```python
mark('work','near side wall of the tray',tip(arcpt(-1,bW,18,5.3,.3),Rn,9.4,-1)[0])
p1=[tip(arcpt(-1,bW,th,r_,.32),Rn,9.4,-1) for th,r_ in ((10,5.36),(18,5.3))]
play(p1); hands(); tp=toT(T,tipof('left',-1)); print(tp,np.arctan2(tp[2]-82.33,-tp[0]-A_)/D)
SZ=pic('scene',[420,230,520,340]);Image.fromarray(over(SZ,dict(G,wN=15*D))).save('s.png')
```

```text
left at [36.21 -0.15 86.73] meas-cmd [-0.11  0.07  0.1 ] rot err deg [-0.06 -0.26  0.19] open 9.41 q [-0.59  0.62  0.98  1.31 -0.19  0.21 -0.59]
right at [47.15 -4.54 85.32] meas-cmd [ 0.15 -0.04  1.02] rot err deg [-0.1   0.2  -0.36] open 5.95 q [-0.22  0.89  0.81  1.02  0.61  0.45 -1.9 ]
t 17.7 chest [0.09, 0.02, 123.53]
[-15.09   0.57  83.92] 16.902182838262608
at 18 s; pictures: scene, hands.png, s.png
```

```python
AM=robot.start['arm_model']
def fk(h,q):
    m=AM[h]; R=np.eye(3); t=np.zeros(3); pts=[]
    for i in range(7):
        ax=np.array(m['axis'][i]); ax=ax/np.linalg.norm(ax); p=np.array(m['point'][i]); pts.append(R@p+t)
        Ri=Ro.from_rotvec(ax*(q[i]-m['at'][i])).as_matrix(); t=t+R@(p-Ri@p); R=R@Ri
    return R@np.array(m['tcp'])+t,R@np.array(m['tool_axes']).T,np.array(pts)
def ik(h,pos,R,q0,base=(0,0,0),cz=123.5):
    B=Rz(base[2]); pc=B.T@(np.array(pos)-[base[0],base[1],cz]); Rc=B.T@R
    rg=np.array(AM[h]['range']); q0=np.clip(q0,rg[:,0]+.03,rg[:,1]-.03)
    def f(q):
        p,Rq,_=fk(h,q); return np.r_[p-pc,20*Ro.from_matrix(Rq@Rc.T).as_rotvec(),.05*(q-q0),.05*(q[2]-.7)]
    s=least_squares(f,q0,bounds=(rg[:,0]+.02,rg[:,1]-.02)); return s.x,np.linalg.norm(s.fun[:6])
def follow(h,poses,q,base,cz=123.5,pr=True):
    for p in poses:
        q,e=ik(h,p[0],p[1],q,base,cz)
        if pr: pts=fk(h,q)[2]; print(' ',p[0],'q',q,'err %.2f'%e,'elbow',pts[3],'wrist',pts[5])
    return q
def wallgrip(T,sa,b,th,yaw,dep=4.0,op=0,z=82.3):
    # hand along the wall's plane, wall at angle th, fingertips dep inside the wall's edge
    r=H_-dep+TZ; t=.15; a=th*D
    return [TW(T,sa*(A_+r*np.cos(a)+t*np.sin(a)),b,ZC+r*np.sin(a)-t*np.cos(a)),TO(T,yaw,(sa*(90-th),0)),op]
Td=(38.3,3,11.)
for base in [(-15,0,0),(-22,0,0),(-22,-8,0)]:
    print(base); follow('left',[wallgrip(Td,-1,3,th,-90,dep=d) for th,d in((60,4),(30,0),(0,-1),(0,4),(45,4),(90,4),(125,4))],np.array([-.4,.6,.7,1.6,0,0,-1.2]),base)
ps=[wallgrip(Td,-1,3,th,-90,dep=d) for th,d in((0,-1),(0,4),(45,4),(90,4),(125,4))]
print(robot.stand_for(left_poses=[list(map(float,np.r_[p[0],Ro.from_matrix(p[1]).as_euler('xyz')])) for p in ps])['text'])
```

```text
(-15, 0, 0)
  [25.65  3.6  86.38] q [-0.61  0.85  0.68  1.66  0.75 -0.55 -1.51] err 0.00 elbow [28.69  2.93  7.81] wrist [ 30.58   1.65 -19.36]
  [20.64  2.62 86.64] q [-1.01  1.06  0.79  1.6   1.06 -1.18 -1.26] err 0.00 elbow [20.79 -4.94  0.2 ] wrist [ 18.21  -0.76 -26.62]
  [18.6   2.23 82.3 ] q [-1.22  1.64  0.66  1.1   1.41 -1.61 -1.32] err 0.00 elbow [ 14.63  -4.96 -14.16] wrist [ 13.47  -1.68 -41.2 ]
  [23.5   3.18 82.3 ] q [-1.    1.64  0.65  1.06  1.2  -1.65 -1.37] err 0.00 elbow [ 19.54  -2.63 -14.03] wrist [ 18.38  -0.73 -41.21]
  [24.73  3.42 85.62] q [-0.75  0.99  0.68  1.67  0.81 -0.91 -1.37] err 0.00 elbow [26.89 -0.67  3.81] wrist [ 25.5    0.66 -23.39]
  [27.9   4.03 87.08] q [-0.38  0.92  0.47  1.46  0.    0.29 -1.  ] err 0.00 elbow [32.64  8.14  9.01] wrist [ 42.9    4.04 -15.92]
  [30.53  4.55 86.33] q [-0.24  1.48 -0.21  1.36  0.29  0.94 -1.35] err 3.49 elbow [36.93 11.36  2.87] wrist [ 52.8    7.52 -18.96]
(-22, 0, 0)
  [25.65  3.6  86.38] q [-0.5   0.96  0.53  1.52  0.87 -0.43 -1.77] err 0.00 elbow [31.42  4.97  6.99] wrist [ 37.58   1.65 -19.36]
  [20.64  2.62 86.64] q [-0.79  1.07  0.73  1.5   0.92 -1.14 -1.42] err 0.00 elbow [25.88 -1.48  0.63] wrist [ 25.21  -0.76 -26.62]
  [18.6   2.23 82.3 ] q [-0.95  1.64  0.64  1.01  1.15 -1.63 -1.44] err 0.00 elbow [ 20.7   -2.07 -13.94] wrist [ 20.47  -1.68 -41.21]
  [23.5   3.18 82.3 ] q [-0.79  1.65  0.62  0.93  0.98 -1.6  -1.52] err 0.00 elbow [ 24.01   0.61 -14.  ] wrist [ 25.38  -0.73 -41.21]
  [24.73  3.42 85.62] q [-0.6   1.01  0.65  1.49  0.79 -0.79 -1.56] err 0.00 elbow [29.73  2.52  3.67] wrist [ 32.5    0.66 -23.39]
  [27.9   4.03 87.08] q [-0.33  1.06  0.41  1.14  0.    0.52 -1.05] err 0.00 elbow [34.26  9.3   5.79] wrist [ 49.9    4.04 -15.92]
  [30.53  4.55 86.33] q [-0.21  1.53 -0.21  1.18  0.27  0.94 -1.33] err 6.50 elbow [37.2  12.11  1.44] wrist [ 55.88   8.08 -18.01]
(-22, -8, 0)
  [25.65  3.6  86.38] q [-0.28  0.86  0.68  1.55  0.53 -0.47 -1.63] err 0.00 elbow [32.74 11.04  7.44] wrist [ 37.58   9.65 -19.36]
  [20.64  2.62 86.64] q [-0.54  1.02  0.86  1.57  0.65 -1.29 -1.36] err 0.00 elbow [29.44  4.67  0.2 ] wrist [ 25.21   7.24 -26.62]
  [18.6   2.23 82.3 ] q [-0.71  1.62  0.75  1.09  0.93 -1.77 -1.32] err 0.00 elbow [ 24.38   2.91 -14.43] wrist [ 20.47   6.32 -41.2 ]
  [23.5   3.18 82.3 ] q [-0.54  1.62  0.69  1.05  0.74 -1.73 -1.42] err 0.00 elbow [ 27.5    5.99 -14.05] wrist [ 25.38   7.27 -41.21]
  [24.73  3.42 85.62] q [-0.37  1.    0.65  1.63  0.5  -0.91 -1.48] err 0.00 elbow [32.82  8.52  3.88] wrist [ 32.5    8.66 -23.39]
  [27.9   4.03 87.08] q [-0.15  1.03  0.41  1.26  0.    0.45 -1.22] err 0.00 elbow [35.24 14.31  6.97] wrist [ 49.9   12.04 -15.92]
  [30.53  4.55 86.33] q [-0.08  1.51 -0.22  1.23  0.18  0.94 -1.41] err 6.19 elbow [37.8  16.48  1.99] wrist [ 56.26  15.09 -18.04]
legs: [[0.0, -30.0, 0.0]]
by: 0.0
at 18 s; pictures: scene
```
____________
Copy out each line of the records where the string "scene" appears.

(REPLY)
SZ=pic('scene',[420,230,520,340]);Image.fromarray(over(SZ,dict(G,wN=15*D))).save('s.png')
at 18 s; pictures: scene, hands.png, s.png
at 18 s; pictures: scene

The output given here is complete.